Cobramor
Crónica de um vírus - Dia 32: Fiquem em Gaza

Esta coisa tanto traz ao de cima o melhor como o pior que há em cada um.
Mas tenho visto pouco do primeiro e muito do segundo.
Pelo modo como todos se comportam, até a polícia tem sido mais pedagógica do que o cidadão comum. Pelo menos, limitam-se a perguntar com um ar paternalista:
- Para onde vai, senhor transeunte?
Depois deixam seguir viagem. Pelo menos é o que se vê na televisão. E sabemos bem que se está na televisão, é verdade.
Já o resto das pessoas, agem como verdadeiros delatores. Contabilizam quantos passam a correr ou a passear o cão pelos seus jardins e janelas. Exigem que lhes sigam o exemplo:
- Fiquem em casa. Fiquem em casa. Fiquem em casa. Fiquem em Gaza. Fiquem em Gaza.
Pedem intervenção policial para os que não ficam. Cacetada neles. Predam-nos e deitem fora a chave. Pena capital.
Há até quem peça que a polícia agrida esses malditos fora-da-lei, esquecendo-se de que é assim que as ditaduras começam. A ditadura do Outro. O Eu primeiro.

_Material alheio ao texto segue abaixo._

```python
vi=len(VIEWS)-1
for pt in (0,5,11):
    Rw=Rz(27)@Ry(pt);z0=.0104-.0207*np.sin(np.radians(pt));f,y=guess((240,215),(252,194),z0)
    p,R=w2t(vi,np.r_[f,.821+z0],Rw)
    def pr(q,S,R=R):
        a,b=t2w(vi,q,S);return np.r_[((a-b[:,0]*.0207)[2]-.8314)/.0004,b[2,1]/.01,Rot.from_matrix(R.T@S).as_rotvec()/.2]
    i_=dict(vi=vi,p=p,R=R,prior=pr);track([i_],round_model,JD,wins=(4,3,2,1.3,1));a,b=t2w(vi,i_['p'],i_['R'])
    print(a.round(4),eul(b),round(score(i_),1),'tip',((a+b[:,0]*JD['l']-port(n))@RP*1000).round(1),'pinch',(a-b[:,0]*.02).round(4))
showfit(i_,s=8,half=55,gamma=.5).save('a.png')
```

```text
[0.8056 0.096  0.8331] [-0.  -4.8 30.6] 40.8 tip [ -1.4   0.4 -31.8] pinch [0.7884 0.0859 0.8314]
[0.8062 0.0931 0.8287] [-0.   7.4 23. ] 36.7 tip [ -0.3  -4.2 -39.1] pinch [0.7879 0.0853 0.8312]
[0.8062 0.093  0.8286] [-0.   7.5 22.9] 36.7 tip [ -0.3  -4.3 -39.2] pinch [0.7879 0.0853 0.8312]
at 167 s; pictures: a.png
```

Com o medo e a personificação do mal. Já foram as mulheres, os judeus, os pretos, os ciganos, os chineses. Agora basta haver respiração. Não é a cor da pele, não é o credo, não é a raça, não é o passaporte, não é o que está entre as pernas. É o simples facto de respirar. Vão respirar para o raio que vos parta a todos. Sustenham a respiração. Permanentemente.

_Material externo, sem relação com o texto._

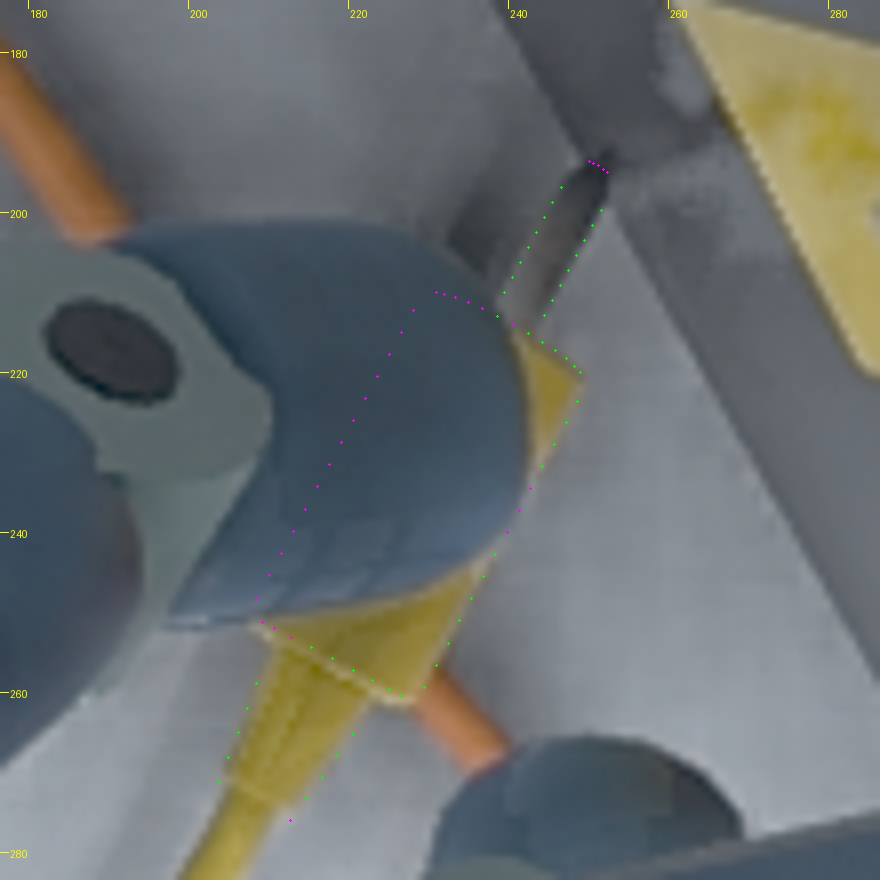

Há sempre alguém que representa o mal. Alguém que tem de ser afastado. Controlado. Subjugado. Encarcerado. Pessoas que agem como ratazanas aterrorizadas contra os irmãos, amigos e vizinhos. Relações destruídas por desacordo sobre o vírus. Sobre o estado. Sobre ficar em casa. Podia ser sobre futebol. Podia ser sobre qualquer coisa. Porque há sempre qualquer coisa sobre a qual discordamos.
Os vírus continuarão por aí. Nós continuaremos a morrer e a ficar doentes. Porque acreditávamos ser algo que só acontecia aos outros. Aos pobres, aos fracos, aos velhos, aos desgraçados. Eles é que caem. Não me admirava que surgissem campos para infectados. Zonas de elite para os Imunes. Purgatório para os suspeitos. Novas e determinantes classes: os sujos e os puros.
Hoje um vírus, ontem uma casta, amanhã uma opinião.
Talvez sejam as próprias pessoas a exigir isso, a voluntariar-se em nome do Bem Comum.
Talvez desta vez, todos os organismos de que sempre desconfiámos e tantas vezes nos ludibriaram, estejam a dizer a verdade. A tentar ajudar-nos.
Provavelmente, sou apenas eu a enlouquecer lentamente. Silenciosamente. Isoladamente. Porque se não for eu, são os outros todos.
Afinal, temos de acreditar em algo. Senão, o vazio chega antes do fim. Uma fantasia pode ser mais útil do que a verdade, sobretudo se vivermos numa falácia.
Será este outro dos sintomas não documentados do vírus?
Ao menos a poluição vai-se dissipando e de alguns locais já é possível observar os Himalaias. Por aqui, noto apenas mais poluição humana. O desfile de gente em frente de casa é maior que alguma vez foi e estranho para uma época de confinamento.
De resto, entre 2020 e 1920, a diferença não é grande.
Mais um dia em que vivo é o suficiente para celebrar.
Deixem o medronho correr e façam-se brindes para que o mundo não volte ao normal.